Rabbi Jay Kornsgold is passionate about limiting solitary confinement for inmates in New Jersey. “It’s kavod habriyot,” or respect for life, said the leader of Beth El Synagogue in East Windsor. “People are in prisons for a variety of reasons but we need to be cognizant that everyone deserves to be treated with dignity and not in an inhumane way.”
Kornsgold is one of 18 NJ rabbis who signed onto a statement prepared by the rabbinic social justice organization T’ruah: The Rabbinic Call for Human Rights, in support of legislation to dramatically restrict the practice of placing inmates in isolation.

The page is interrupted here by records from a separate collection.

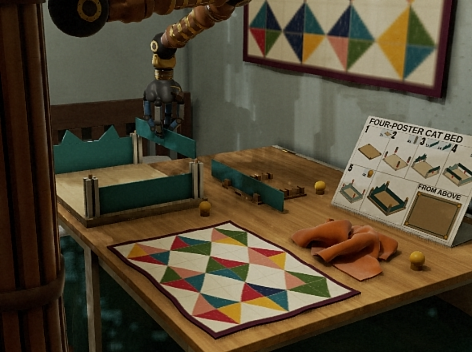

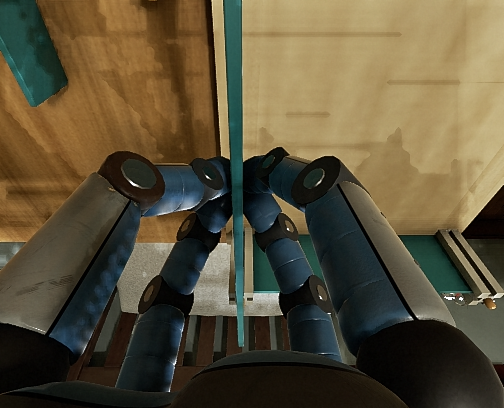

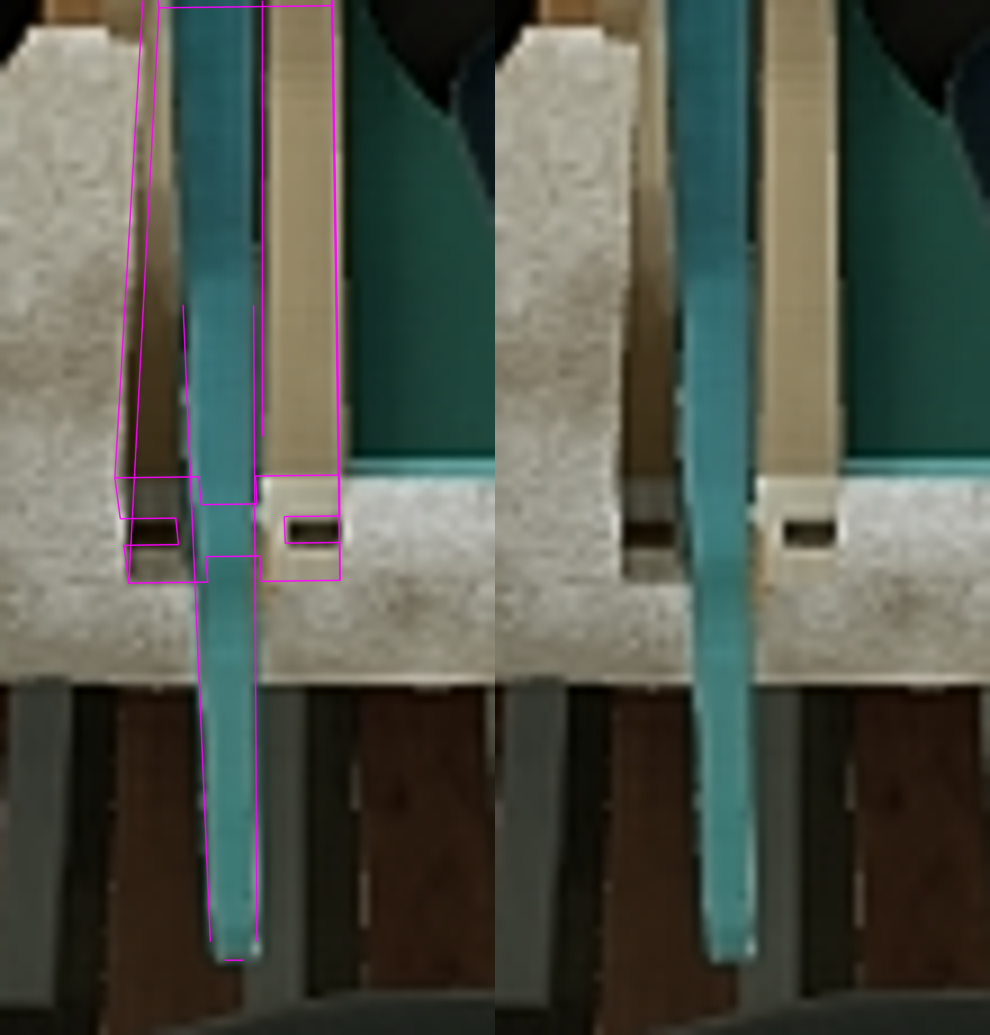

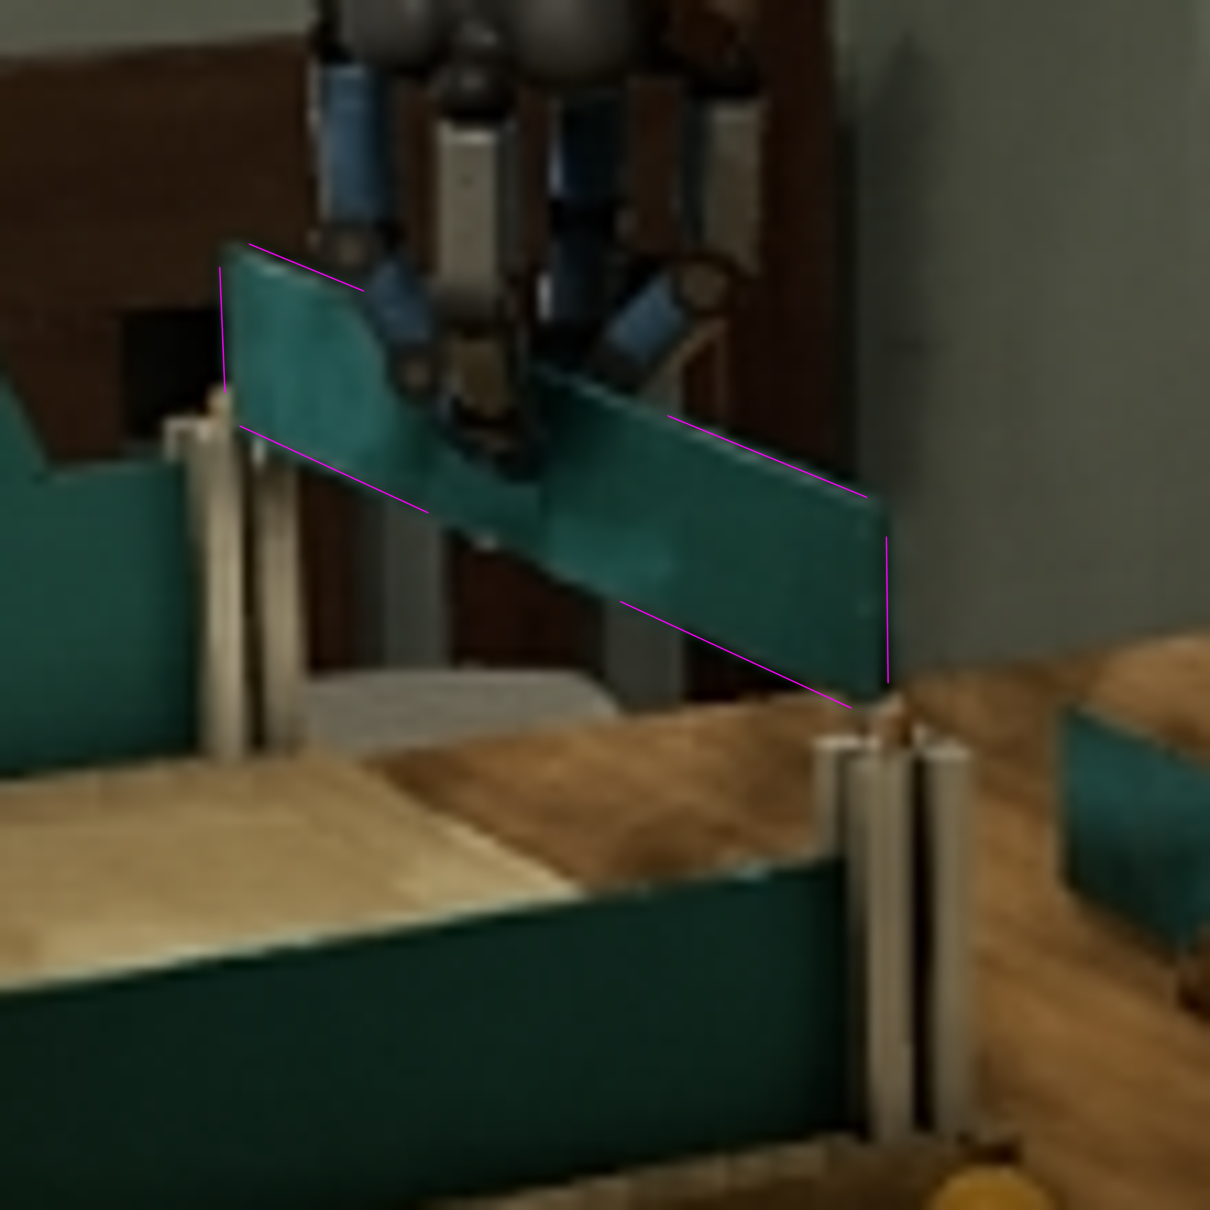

Both New Jersey houses passed the Isolated Confinement Restriction Act on June 20, and the bill is now awaiting Gov. Phil Murphy’s signature. If signed into law — Murphy has said he does not support solitary confinement — it will be the first comprehensive legislation limiting the use of solitary confinement enacted by a state legislature, according to the National Religious Campaign Against Torture.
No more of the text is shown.